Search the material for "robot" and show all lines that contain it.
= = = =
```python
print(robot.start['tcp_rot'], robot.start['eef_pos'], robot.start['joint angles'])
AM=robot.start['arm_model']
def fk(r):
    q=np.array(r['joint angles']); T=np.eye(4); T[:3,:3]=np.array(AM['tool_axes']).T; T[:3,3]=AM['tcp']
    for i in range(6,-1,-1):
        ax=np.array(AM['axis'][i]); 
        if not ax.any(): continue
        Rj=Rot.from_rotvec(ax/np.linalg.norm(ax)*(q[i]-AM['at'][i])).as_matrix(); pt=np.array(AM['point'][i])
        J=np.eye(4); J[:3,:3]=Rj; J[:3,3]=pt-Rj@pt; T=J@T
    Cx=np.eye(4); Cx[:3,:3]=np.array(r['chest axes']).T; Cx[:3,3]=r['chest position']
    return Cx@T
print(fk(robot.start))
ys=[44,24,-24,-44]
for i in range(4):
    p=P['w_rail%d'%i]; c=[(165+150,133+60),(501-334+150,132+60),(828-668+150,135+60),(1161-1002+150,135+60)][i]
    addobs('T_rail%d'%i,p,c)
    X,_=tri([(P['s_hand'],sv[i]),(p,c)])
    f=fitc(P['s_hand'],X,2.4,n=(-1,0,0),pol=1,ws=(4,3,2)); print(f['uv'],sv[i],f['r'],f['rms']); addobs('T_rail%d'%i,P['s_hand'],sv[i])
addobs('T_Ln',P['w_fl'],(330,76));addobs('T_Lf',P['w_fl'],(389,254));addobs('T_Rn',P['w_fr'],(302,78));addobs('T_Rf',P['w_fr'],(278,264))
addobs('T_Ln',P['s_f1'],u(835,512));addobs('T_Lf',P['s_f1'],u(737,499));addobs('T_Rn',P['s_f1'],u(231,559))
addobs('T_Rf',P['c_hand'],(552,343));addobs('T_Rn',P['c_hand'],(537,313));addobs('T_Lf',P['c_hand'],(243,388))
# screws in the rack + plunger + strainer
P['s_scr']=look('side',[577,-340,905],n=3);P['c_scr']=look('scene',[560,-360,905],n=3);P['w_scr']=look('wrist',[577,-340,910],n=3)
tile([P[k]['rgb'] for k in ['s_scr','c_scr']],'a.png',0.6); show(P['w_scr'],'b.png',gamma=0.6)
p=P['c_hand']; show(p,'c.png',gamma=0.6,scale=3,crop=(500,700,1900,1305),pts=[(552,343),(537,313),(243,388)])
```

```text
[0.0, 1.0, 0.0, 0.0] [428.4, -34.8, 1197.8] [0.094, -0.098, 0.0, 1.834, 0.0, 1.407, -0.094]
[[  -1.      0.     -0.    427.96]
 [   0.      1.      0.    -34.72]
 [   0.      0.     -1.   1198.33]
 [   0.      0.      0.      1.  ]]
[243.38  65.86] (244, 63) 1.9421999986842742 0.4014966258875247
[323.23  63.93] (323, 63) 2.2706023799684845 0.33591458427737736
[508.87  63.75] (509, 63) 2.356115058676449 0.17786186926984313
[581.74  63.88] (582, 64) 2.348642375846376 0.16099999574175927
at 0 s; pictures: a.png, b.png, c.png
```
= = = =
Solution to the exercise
print(robot.start['tcp_rot'], robot.start['eef_pos'], robot.start['joint angles'])
AM=robot.start['arm_model']
print(fk(robot.start))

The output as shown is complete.